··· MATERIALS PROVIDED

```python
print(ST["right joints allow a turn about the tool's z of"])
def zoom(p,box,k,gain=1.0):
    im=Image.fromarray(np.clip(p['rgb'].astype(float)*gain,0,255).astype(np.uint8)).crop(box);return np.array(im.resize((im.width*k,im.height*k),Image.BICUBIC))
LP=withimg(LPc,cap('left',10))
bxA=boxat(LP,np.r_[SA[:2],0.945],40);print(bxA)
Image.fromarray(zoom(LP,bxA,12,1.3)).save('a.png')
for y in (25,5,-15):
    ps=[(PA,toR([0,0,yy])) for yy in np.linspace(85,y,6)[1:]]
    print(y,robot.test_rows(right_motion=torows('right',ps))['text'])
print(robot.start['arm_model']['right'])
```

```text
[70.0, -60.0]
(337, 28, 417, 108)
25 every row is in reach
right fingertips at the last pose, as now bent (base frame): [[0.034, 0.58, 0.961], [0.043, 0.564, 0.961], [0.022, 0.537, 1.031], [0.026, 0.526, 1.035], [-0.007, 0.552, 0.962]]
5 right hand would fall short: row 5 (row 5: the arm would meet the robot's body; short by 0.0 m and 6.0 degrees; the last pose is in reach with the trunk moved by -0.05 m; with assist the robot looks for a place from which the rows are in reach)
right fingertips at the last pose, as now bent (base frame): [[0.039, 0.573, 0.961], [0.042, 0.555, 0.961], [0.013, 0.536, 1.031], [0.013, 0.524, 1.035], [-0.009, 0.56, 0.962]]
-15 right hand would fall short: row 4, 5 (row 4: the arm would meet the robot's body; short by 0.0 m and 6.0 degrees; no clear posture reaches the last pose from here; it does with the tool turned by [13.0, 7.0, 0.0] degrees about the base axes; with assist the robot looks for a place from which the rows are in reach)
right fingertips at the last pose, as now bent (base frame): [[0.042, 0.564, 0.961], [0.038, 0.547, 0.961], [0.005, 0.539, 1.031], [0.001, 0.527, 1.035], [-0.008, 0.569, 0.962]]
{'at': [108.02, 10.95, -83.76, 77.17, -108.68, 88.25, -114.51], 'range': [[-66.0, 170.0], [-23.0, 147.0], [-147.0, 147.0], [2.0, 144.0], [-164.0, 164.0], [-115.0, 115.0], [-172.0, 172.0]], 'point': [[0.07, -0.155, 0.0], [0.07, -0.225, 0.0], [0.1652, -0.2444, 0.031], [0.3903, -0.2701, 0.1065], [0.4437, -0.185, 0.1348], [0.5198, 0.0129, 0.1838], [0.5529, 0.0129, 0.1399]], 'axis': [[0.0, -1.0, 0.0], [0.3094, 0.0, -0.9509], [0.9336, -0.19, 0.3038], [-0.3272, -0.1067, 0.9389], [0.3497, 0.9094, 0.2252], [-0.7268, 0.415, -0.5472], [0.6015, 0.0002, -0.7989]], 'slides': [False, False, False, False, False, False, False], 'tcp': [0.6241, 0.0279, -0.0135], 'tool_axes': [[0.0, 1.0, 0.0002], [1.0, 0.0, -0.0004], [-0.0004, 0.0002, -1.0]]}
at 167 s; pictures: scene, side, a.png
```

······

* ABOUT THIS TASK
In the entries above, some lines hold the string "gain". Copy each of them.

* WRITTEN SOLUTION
def zoom(p,box,k,gain=1.0):
    im=Image.fromarray(np.clip(p['rgb'].astype(float)*gain,0,255).astype(np.uint8)).crop(box);return np.array(im.resize((im.width*k,im.height*k),Image.BICUBIC))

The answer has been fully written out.